740.00116 PW/11–2448: Telegram

The Acting Political Adviser in Japan (Sebald) to the Secretary of State

273. The following is the text of General MacArthur’s review of the war crimes sentences:

“No duty I have ever been called upon to perform in a long public service replete with many bitter, lonely and forlorn assignments and responsibilities is so utterly repugnant to me as that of reviewing the sentences of the Japanese war criminal defendants adjudged by the International Military Tribunal for the Far East. It is not my purpose, nor indeed would I have that transcendent wisdom which would be necessary, to assay the universal fundamentals involved in these epochal proceedings designed to formulate and codify standards of international morality by those charged with a nation’s conduct. The problem indeed is basically one which man has struggled to solve since the beginning of time and which may well wait complete solution till the end of time. In so far as my own immediate obligation and limited authority extend in this case, suffice it that under the principles and procedures prescribed in full detail by the Allied Powers concerned, I can find nothing of technical commission or omission in the incidents of the trial itself of sufficient import to warrant my intervention in the judgements which have been rendered. No human decision is infallible but I can conceive of no judicial process where greater safeguard was made to evolve justice.
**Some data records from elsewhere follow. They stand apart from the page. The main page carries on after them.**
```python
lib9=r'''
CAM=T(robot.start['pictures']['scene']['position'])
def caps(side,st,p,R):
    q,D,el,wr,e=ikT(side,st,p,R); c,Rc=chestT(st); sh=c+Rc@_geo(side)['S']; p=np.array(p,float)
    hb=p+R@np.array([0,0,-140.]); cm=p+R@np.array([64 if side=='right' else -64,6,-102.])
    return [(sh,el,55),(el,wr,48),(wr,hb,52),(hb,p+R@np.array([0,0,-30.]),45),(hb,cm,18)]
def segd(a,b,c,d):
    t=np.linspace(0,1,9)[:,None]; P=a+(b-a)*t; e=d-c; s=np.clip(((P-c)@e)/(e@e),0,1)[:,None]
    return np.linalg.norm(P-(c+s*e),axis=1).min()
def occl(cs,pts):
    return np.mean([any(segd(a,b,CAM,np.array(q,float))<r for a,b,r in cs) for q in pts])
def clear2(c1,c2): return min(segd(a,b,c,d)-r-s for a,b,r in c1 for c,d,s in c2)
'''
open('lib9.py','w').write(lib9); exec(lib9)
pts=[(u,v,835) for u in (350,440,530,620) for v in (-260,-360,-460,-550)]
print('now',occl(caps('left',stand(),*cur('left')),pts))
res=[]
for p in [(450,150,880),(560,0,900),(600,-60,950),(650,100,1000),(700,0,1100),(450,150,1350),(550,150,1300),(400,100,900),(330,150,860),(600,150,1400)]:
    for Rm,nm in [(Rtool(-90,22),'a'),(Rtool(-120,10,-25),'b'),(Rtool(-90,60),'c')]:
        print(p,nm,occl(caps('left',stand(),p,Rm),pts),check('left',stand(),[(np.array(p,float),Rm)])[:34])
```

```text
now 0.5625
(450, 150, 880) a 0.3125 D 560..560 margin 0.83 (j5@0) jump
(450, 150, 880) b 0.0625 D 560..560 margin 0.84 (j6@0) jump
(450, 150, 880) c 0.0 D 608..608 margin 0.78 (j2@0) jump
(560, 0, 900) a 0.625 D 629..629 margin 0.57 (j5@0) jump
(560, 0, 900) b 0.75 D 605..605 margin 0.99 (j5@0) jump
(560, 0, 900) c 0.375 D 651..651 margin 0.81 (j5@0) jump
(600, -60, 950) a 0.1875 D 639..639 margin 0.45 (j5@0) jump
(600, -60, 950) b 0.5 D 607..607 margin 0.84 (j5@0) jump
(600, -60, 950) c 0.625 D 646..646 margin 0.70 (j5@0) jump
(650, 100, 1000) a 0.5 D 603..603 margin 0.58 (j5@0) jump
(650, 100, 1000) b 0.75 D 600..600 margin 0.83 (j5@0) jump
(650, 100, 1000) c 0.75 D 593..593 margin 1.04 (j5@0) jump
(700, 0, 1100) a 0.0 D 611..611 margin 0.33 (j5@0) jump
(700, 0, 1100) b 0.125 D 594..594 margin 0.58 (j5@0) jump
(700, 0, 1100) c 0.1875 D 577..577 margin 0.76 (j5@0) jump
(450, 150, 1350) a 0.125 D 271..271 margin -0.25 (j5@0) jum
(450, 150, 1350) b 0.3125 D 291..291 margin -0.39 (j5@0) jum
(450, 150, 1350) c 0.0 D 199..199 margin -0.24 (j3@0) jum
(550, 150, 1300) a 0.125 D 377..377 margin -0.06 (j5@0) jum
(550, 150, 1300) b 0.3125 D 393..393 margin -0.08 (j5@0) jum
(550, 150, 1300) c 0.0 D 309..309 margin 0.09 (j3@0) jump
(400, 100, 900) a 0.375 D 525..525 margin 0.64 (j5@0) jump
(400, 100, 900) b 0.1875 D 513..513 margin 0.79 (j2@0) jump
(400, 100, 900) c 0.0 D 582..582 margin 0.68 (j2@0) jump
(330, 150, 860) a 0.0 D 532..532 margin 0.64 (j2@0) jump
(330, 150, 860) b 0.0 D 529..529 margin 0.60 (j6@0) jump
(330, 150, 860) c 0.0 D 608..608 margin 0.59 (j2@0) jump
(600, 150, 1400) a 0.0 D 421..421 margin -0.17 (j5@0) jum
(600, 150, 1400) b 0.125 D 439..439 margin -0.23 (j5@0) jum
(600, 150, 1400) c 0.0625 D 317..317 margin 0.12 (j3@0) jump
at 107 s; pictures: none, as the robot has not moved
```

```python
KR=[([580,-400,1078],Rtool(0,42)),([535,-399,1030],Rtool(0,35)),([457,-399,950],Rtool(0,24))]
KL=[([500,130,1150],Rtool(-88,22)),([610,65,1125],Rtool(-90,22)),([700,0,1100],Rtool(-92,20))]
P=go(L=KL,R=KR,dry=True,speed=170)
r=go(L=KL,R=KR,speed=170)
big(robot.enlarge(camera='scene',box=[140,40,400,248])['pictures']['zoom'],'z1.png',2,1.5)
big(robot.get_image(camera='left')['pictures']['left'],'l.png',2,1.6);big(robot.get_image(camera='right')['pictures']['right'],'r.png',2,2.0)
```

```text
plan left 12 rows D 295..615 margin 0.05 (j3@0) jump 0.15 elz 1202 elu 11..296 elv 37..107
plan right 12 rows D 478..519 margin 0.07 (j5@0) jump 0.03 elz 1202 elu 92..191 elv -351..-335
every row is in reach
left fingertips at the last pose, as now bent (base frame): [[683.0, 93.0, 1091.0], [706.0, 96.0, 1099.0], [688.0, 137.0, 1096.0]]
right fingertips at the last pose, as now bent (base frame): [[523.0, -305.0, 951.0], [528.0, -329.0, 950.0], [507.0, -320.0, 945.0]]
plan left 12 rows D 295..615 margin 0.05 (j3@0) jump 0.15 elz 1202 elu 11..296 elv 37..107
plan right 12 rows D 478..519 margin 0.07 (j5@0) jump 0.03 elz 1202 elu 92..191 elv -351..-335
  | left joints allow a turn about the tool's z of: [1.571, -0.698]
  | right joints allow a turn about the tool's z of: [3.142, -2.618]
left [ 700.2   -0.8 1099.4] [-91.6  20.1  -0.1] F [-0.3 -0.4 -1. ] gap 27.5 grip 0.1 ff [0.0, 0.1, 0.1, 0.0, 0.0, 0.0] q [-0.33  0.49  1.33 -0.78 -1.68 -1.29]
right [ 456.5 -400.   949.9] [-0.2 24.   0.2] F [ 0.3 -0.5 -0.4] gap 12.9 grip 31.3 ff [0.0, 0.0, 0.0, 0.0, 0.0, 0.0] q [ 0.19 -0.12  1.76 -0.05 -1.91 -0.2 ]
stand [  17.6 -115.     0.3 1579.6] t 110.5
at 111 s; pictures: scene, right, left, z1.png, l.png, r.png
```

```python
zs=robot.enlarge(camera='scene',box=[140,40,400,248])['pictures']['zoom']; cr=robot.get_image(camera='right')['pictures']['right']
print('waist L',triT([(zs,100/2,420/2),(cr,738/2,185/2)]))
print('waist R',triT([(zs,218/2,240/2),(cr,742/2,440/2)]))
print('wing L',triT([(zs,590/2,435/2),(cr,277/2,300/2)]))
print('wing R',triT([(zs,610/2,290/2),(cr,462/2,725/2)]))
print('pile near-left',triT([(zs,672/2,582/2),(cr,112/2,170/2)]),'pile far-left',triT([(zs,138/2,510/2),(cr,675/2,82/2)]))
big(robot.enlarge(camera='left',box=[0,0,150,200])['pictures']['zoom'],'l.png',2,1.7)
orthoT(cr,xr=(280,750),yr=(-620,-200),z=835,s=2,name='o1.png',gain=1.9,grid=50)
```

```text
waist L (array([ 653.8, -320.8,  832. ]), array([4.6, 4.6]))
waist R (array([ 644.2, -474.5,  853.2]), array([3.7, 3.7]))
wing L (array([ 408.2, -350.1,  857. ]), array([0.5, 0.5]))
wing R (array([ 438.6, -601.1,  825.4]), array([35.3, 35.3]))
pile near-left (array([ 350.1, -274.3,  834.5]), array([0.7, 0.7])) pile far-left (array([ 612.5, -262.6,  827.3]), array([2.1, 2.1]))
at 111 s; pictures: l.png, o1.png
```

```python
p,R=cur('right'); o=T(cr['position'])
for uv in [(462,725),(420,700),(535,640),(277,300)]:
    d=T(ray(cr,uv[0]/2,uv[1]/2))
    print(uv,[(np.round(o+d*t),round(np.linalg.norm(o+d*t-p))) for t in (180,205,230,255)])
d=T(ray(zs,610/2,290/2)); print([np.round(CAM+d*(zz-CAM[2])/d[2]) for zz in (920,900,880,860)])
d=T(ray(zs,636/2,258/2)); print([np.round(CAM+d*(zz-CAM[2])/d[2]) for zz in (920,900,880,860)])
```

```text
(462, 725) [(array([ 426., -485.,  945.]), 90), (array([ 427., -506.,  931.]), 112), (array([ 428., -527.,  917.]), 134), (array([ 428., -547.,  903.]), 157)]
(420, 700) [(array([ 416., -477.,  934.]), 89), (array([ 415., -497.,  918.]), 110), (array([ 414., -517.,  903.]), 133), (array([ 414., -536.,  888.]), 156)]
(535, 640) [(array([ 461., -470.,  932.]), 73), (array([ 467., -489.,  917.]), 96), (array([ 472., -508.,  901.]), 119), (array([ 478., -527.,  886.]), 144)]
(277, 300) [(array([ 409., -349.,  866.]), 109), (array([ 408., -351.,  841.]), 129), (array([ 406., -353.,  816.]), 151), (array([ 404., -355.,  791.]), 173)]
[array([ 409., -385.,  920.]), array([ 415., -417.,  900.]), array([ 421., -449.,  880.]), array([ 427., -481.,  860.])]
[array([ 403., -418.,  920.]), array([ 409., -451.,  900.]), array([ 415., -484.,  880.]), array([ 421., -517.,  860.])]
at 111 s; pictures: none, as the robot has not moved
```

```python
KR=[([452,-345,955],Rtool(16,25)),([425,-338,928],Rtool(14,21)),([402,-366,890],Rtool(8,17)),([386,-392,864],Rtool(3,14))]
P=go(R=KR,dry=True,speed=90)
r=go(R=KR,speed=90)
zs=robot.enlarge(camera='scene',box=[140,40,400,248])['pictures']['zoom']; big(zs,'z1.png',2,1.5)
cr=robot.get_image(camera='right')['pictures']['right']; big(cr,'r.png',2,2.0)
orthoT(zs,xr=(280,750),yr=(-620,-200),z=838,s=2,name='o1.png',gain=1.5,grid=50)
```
It is inevitable that many will disagree with the verdict, even the learned justices who composed the tribunal were not in complete unanimity, but no mortal agency in the present imperfect evolution of civilized society seems more entitled to confidence in the integrity of its solemn pronouncements. If we cannot trust such processes and such men we can trust nothing. I therefore, direct the Commanding General of the Eighth Army to execute the sentences as pronounced by the tribunal. In doing so I pray that an omnipotent providence may use this tragic expiation as a symbol to summon all persons of good will to a realization of the utter futility of war—that most malignant scourge and greatest sin of mankind—and eventually to its renunciation by all nations. To this end on the day of execution I request the members of all congregations throughout Japan of whatever creed or faith in the privacy of their homes or at their altars of public worship to seek divine help and guidance that the world keep the peace lest the human race perish.”

Sent Department 273; Shanghai 100, Nanking 68, Manila 59.